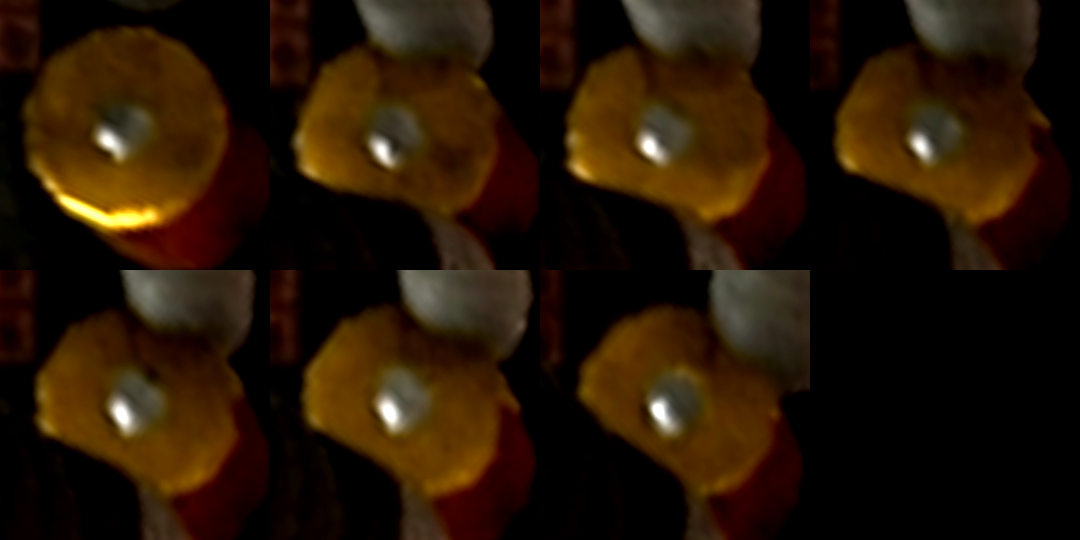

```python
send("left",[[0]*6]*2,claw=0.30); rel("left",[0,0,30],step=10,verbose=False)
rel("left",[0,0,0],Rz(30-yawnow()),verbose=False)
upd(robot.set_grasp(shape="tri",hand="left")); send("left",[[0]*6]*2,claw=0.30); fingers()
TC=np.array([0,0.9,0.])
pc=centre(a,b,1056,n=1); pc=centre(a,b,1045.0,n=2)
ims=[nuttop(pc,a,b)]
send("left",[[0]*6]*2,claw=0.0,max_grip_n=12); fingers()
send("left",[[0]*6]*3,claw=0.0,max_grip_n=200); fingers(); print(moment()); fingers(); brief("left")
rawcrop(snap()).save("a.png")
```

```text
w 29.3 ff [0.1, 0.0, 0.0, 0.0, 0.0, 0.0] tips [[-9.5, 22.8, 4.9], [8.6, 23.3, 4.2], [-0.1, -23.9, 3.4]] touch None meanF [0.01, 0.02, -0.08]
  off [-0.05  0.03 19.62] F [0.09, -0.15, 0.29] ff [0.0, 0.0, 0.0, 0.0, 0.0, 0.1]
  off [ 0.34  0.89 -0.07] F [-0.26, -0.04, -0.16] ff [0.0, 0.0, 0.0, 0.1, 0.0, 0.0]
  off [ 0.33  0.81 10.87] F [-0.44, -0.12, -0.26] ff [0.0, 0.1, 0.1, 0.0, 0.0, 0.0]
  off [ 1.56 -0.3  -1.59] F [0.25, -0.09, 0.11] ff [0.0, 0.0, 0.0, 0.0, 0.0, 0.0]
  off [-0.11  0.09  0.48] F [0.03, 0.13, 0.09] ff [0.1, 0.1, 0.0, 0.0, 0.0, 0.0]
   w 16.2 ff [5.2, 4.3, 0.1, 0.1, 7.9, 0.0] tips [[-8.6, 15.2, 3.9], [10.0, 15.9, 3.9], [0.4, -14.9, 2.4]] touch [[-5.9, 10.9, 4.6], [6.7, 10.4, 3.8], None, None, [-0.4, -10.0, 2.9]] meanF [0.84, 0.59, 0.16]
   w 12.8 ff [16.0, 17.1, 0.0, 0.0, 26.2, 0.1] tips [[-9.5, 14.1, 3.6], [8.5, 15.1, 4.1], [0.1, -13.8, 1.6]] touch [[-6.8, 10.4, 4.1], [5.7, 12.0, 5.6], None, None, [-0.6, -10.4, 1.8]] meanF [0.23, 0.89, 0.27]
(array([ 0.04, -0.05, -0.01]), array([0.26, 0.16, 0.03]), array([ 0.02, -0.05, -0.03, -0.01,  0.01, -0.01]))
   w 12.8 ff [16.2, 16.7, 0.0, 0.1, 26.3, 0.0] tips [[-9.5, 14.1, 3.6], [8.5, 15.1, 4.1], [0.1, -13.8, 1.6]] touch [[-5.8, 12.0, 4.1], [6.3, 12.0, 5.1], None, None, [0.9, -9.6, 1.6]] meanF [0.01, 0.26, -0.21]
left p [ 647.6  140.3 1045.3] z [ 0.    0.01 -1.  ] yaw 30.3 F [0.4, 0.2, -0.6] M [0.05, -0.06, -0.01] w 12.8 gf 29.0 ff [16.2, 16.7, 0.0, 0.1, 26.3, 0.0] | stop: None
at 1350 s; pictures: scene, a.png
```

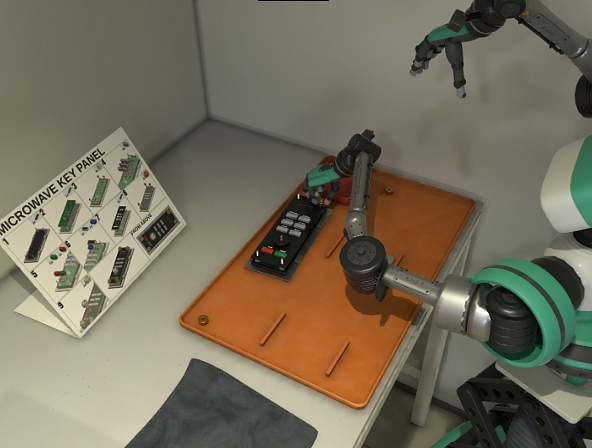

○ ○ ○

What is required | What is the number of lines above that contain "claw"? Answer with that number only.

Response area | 4